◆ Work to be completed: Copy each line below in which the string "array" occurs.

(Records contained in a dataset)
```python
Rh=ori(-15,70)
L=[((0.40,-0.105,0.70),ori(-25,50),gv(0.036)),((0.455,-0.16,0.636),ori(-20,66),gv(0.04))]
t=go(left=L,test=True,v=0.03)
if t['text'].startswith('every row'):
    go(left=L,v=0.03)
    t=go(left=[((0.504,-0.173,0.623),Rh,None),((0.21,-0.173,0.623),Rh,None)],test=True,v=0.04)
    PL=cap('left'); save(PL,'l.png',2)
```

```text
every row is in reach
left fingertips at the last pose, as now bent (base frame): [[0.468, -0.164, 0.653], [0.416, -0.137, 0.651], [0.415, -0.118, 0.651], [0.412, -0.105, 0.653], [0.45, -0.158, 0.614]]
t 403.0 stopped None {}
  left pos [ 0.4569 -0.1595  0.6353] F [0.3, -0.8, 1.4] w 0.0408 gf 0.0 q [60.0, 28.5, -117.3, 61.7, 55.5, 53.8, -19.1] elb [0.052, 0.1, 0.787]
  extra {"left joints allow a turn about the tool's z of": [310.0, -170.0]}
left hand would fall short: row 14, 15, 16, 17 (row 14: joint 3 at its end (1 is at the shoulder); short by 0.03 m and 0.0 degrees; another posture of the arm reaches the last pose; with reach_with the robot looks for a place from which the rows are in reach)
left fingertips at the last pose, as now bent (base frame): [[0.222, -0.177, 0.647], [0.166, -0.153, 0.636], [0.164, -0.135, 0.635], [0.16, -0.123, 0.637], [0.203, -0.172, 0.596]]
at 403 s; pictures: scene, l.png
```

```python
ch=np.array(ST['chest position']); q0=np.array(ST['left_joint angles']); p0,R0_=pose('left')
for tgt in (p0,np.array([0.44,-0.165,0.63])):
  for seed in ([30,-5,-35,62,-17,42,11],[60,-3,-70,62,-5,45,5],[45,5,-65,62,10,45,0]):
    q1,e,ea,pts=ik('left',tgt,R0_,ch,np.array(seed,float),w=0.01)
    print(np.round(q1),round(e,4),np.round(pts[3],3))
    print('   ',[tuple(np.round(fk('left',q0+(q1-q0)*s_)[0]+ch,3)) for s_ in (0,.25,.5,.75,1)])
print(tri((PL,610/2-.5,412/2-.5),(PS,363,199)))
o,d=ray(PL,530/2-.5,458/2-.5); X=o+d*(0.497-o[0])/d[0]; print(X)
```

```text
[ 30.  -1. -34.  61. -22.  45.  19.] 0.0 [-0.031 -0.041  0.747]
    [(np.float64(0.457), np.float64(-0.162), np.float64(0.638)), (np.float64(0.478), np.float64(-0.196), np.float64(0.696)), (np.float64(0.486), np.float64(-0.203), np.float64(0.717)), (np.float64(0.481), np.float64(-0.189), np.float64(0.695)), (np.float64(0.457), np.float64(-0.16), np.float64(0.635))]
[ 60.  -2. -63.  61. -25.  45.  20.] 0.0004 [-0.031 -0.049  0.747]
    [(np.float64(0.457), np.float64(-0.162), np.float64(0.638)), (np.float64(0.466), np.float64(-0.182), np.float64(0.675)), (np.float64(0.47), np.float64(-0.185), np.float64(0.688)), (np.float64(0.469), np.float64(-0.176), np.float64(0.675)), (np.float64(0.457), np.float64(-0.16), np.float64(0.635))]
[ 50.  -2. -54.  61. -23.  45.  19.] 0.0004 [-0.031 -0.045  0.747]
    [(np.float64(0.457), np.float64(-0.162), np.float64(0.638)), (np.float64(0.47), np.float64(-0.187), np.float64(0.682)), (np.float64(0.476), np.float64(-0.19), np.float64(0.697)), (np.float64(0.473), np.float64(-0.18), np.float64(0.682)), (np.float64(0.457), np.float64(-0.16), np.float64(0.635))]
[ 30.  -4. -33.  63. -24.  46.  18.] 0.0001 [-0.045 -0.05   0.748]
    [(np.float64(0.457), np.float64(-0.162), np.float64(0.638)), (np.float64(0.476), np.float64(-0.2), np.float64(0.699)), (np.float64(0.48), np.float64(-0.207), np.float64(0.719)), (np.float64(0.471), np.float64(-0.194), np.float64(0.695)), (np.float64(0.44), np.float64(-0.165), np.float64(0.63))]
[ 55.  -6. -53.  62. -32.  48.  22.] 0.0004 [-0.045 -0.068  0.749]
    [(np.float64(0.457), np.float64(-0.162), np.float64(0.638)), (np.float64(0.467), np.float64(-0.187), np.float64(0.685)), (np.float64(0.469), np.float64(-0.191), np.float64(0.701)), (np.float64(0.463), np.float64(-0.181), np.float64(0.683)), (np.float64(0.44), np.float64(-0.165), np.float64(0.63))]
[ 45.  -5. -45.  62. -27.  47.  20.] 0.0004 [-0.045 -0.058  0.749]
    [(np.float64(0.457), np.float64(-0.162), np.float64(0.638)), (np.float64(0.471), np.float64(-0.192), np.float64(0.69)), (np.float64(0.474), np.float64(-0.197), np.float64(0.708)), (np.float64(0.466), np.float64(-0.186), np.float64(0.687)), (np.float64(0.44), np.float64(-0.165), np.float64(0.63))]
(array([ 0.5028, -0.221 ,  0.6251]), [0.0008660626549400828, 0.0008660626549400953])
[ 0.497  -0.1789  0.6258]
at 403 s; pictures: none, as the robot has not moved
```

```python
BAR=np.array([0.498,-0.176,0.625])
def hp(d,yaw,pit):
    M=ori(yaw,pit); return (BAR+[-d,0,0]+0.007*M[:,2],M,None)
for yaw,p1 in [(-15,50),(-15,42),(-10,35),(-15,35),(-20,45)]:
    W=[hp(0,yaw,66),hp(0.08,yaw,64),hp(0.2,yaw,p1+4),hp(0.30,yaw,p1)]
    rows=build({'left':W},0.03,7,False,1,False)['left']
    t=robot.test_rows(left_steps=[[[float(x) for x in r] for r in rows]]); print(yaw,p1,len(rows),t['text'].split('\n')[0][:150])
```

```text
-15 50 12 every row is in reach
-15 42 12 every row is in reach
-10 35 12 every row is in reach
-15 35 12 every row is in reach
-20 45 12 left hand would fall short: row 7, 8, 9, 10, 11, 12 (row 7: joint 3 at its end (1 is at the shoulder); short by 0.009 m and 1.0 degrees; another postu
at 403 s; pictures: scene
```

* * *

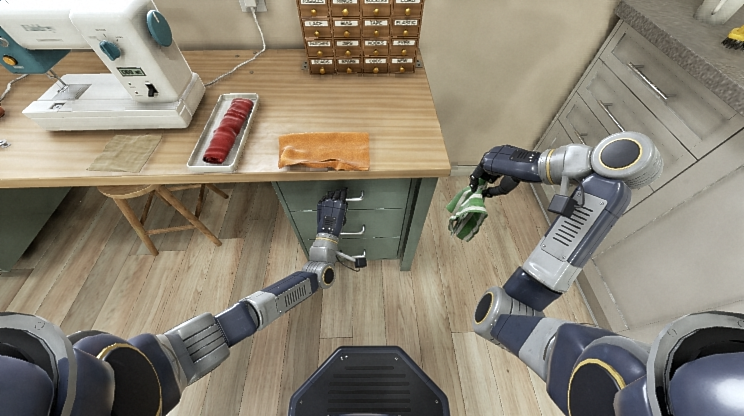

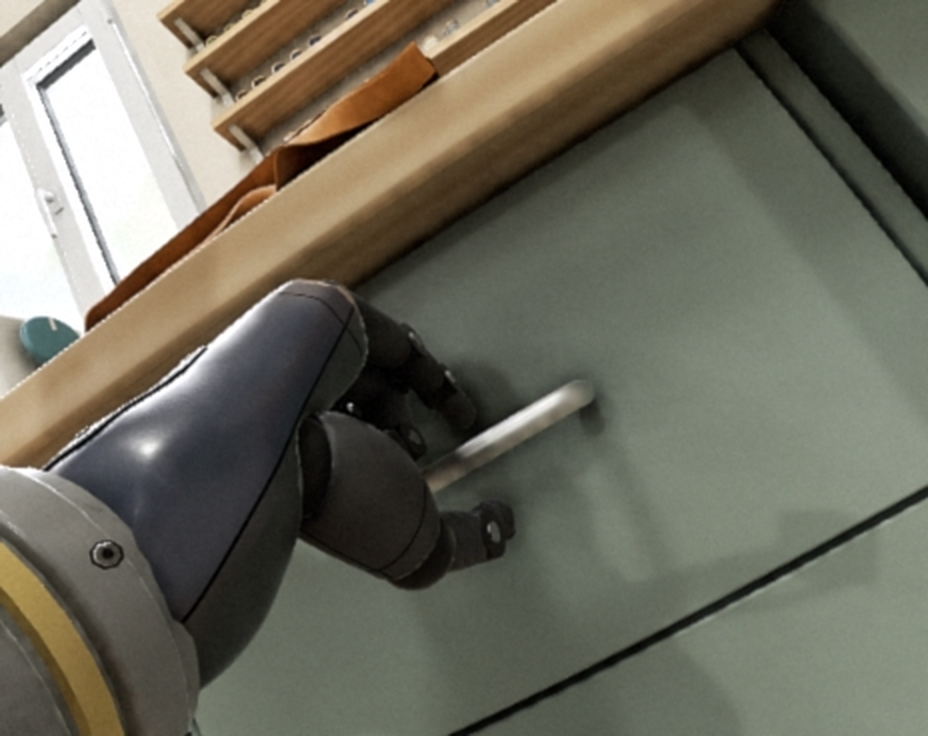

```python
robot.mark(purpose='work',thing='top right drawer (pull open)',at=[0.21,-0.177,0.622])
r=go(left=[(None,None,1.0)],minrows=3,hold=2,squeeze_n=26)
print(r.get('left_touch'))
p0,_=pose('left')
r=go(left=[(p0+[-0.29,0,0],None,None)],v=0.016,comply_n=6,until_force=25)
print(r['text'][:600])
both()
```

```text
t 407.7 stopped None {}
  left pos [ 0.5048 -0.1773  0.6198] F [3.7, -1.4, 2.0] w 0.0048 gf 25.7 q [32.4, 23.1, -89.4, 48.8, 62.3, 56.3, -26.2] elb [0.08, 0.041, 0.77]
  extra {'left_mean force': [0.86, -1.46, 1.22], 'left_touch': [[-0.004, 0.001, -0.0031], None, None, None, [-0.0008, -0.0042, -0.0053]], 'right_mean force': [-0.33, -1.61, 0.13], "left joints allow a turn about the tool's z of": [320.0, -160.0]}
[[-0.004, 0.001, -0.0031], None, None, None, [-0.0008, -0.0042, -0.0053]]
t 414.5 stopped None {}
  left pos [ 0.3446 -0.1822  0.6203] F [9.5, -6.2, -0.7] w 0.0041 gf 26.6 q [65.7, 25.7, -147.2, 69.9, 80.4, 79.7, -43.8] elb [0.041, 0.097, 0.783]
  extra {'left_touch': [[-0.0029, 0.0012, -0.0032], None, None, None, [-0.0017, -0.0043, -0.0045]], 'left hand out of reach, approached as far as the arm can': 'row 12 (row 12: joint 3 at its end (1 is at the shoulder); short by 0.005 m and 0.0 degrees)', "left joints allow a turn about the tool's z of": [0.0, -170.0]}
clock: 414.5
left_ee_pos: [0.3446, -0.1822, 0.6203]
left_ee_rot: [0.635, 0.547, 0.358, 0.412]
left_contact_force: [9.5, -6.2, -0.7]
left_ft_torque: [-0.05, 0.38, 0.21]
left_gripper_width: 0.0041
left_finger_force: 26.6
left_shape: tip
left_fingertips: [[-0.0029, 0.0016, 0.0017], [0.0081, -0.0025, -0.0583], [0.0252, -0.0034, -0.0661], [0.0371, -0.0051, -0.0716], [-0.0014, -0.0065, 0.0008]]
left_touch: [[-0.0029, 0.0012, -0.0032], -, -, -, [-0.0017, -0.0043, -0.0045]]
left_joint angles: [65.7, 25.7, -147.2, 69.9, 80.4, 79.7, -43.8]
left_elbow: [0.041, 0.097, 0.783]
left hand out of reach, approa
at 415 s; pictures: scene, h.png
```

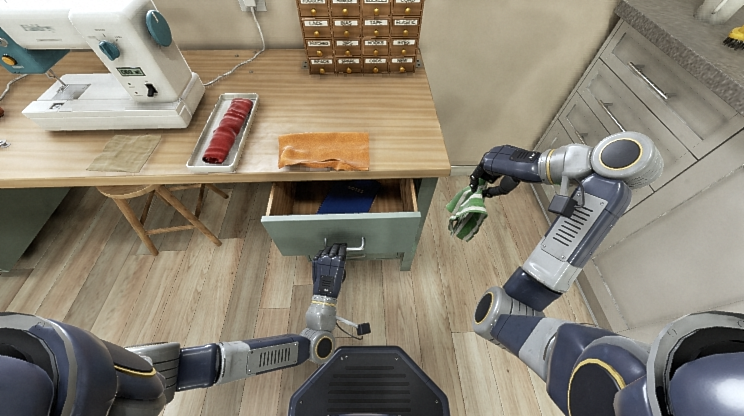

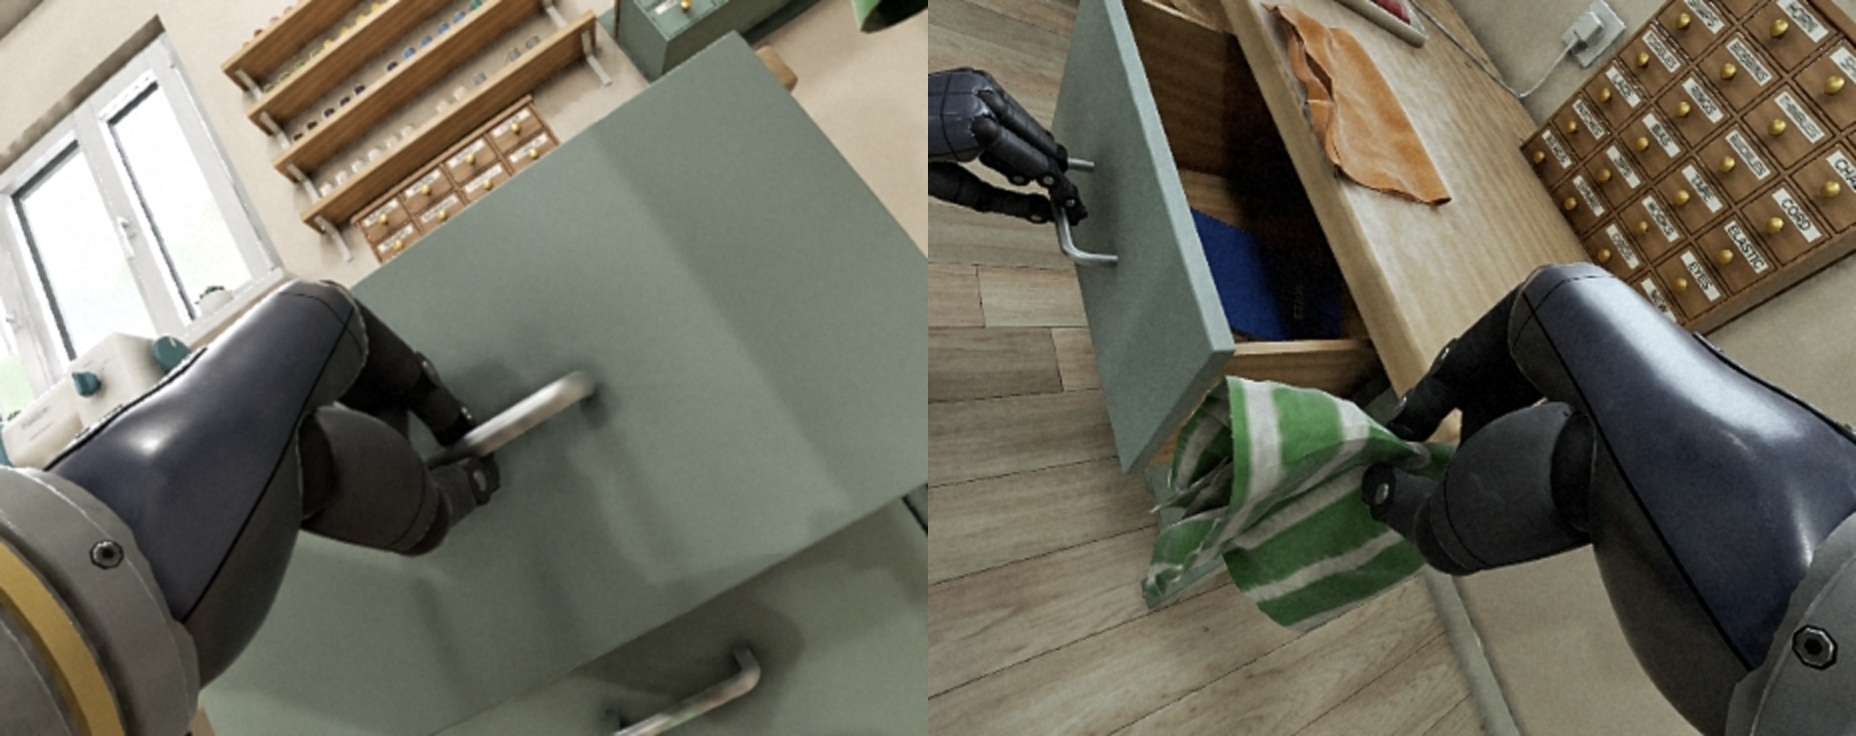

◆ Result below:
ch=np.array(ST['chest position']); q0=np.array(ST['left_joint angles']); p0,R0_=pose('left')
for tgt in (p0,np.array([0.44,-0.165,0.63])):
    q1,e,ea,pts=ik('left',tgt,R0_,ch,np.array(seed,float),w=0.01)
(array([ 0.5028, -0.221 ,  0.6251]), [0.0008660626549400828, 0.0008660626549400953])
BAR=np.array([0.498,-0.176,0.625])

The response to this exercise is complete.